Экипаж. Команда
Шрифт:
Людмила Васильевна не случайно затеяла этот разговор. В последнее время она заметила, что с Пашкой происходит нечто, очень сильно смахивающее на состояние влюбленности. И вот сегодня, по его болезненной реакции на эту тему, опытный «разведчик» Михалева поняла, что не ошиблась. А сам Козырев этой ночью долго не мог уснуть. Слова Людмилы Васильевны разбудили его воображение, и, лежа с закрытыми глазами, он долго мечтал, представляя, как они с Полиной живут вместе, утром вдвоем едут в контору, потом гоняют объектов, а вечером, опять-таки вместе, возвращаются домой. И это было круто.
Паша диктует шифровку, ПолинаОднако надо признать, что в данном случае Людмила Васильевна все ж таки немного переборщила – ни оперу, ни эфэсбэшнику, ни «грузчику» для создания счастливого семейного очага вовсе необязательно искать себе супругу с такой же холодной головой и таким же горячим сердцем. Достаточно того, чтобы она просто отдавала себе отчет в том, что для своего избранника она всегда будет стоять на третьем месте, поскольку на первом у него всегда будет работа и на втором, соответственно, тоже. Если признать эту парадоксальную аксиому за данность, тогда вместе, пусть не легко и не беззаботно, можно будет прожить пять, а то и десять лет. Дольше выдерживают лишь уникальные женщины, но такие оперативникам достаются крайне редко. Поэтому после десяти лет супружеской жизни все равно приходится совместными усилиями выстраивать то, что наш первый президент гордо называл «системой сдержек и противовесов». Дабы во внутренней системе координат семья переместилась пусть не на первую, но уж хотя бы на вторую позицию.
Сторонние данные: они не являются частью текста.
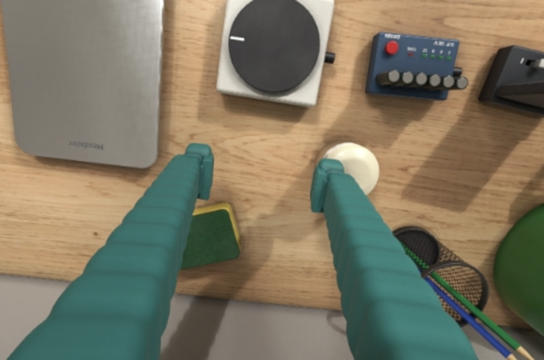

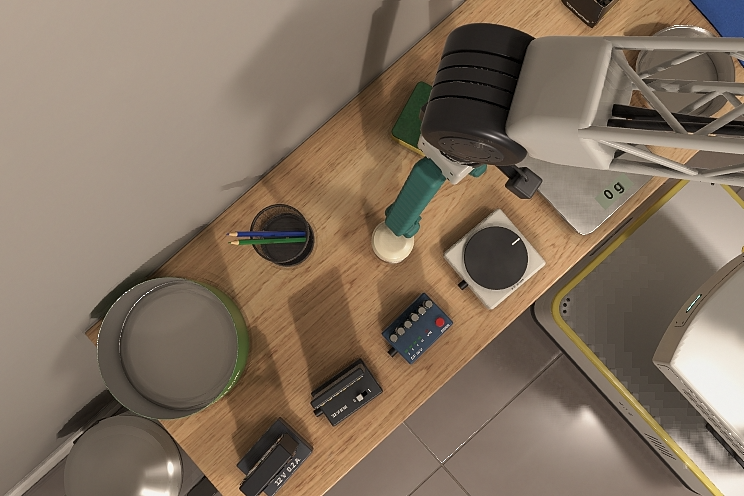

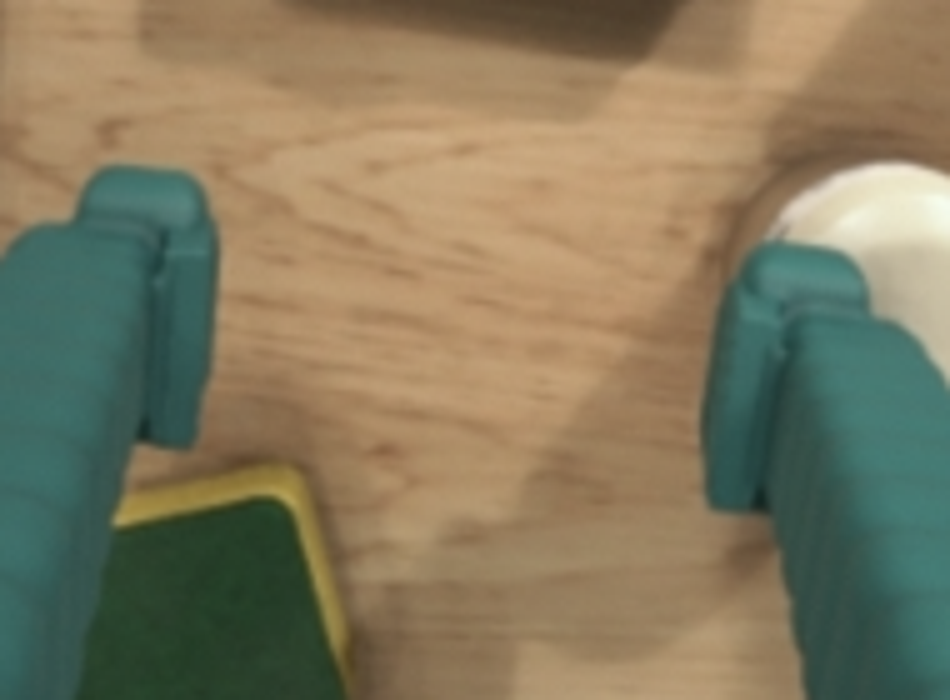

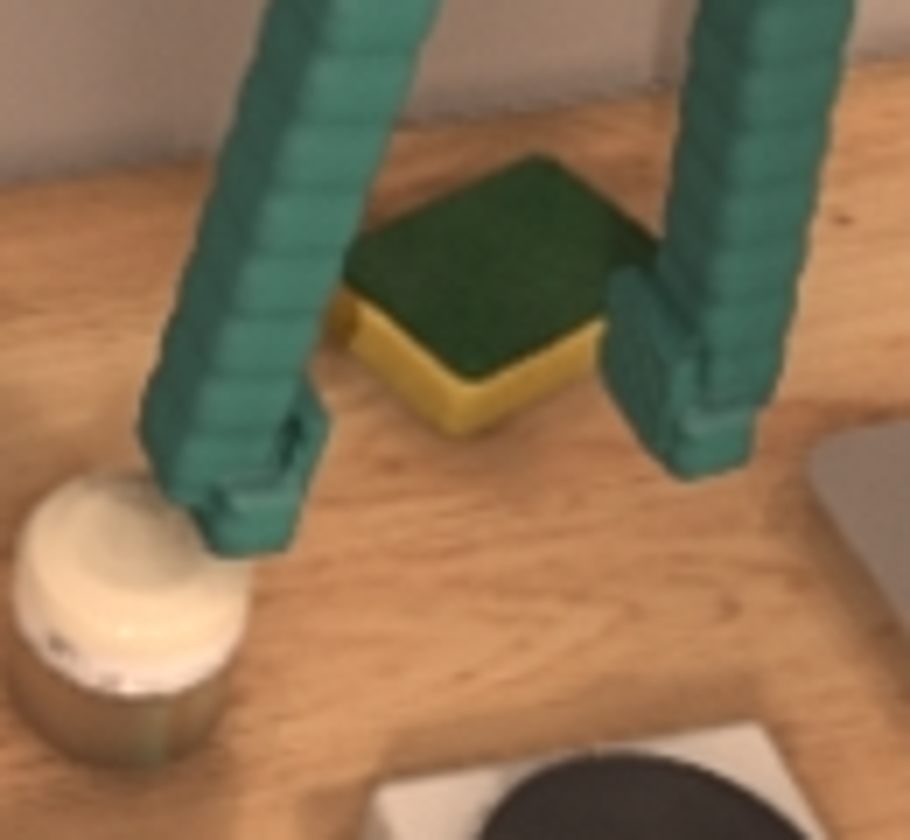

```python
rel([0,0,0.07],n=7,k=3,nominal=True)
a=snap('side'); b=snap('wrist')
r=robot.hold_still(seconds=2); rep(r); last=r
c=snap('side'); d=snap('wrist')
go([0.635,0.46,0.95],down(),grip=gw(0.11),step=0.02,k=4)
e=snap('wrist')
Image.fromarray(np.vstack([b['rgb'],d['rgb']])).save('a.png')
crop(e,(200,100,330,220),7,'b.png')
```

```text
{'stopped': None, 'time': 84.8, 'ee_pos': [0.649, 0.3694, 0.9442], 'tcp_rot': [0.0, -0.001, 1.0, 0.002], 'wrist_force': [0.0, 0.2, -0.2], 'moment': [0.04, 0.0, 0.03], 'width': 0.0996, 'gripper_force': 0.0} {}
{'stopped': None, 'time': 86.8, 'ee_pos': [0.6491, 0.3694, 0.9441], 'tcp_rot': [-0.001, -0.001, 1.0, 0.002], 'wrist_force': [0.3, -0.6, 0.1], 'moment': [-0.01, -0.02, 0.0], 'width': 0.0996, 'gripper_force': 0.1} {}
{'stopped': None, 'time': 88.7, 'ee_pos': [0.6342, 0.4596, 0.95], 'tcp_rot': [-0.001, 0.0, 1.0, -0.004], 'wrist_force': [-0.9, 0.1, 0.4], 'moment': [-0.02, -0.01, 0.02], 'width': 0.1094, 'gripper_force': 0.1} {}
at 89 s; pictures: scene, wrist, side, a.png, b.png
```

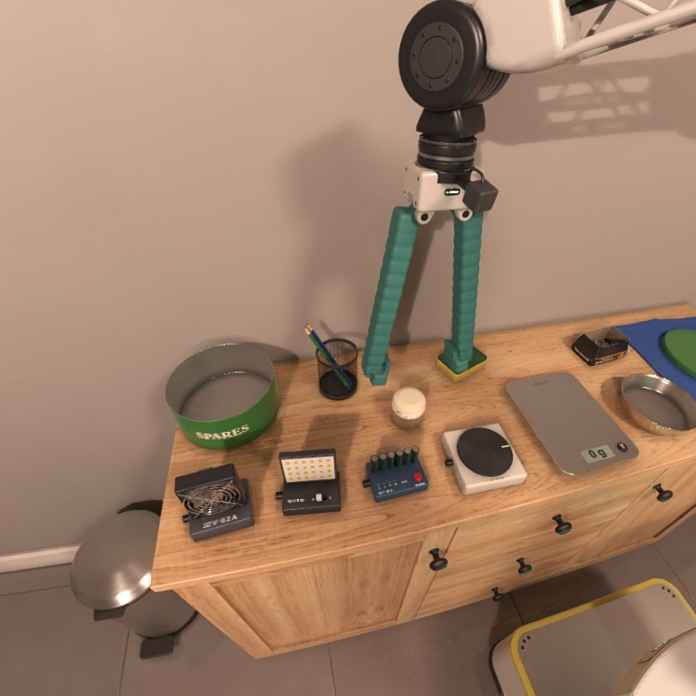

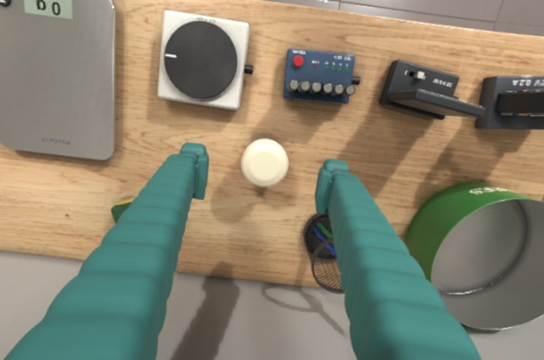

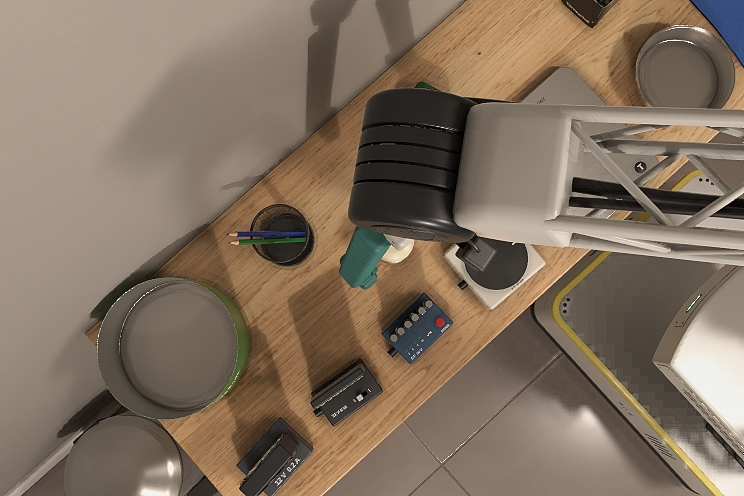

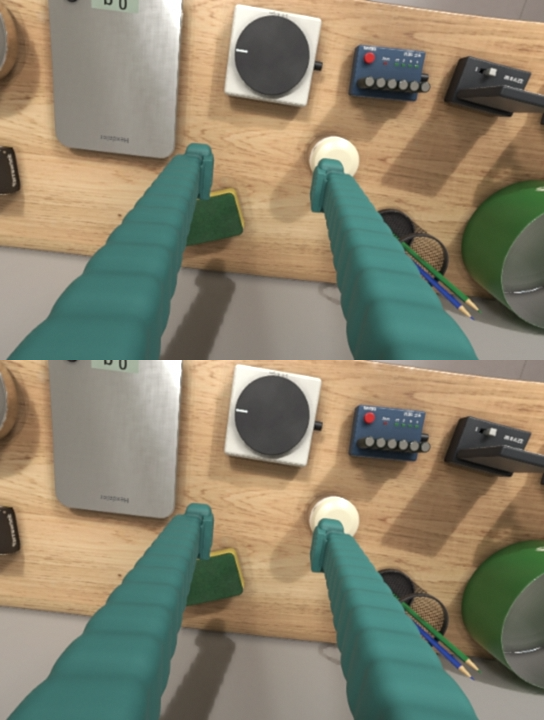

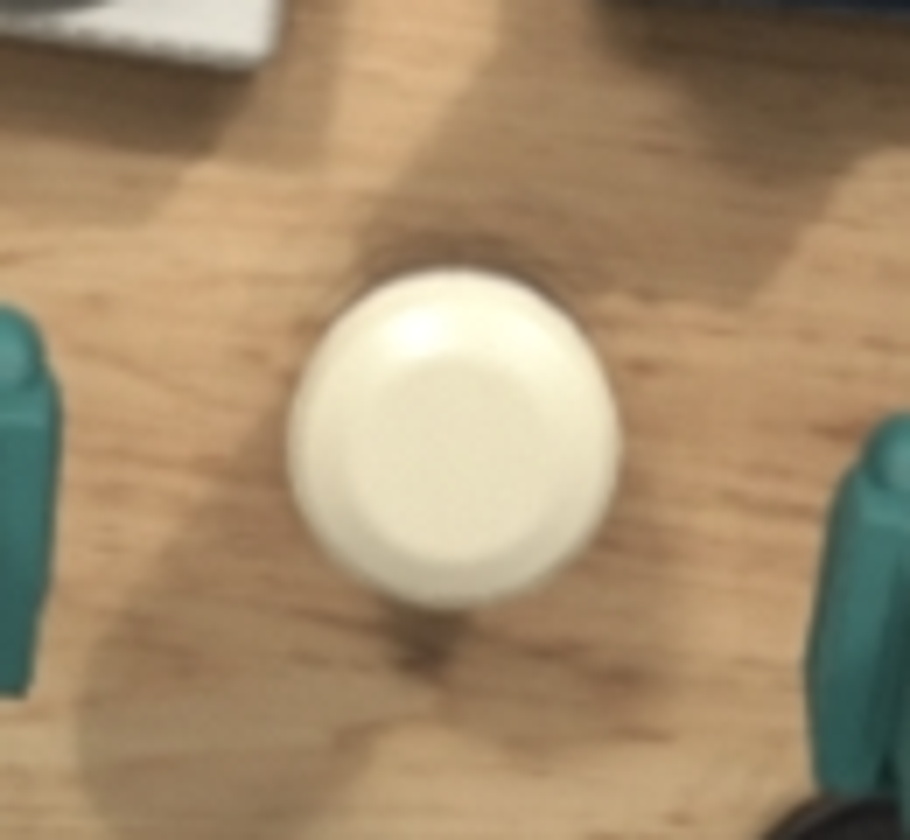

В свое время все это уже проходил Нестеров. В первые годы Ирина была идеальной милицейской женой и относилась к работе мужа с должным уважением и пониманием. Она не жаловалась, не возмущалась и не роптала. Более того, когда это было необходимо, по мере сил старалась помочь. Кстати, первое «боевое крещение» Ирины состоялось уже на пятый день их официально проштампованной совместной жизни.
После свадьбы Нестерову предоставили медовую неделю, четыре дня из которой они провели на даче в Рощино, не вылезая из постели. Насытившись жизнью интимной, Ирине захотелось жизни духовной, и на пятый день они потащились в город – на премьеру в Александринку. Времени было полно, и они решили прогуляться от Финбана до театра пешком. На Литейном, немного не доходя до Некрасова, юный супруг вдруг резко обернулся, заметив проскользнувшую мимо дамочку, и констатировал: «Это Вика!»
– Какая и где? – ревниво поинтересовалась Ирина.
– Вон, зашла в проходняк.
– И что?
– Она в розыске, паспорт на Евстигнееву Екатерину.
– Будем ловить?
– Нет! Пойдем по своим делам, а завтра оцепим весь микрорайон – вдруг она до сих пор во дворе нас дожидается!.. Стоп, Ириш, стой на месте.
Нестеров, делая вид, что он пьян и желает по нужде, завалился под арку доходного дома. Минут через пять вышел.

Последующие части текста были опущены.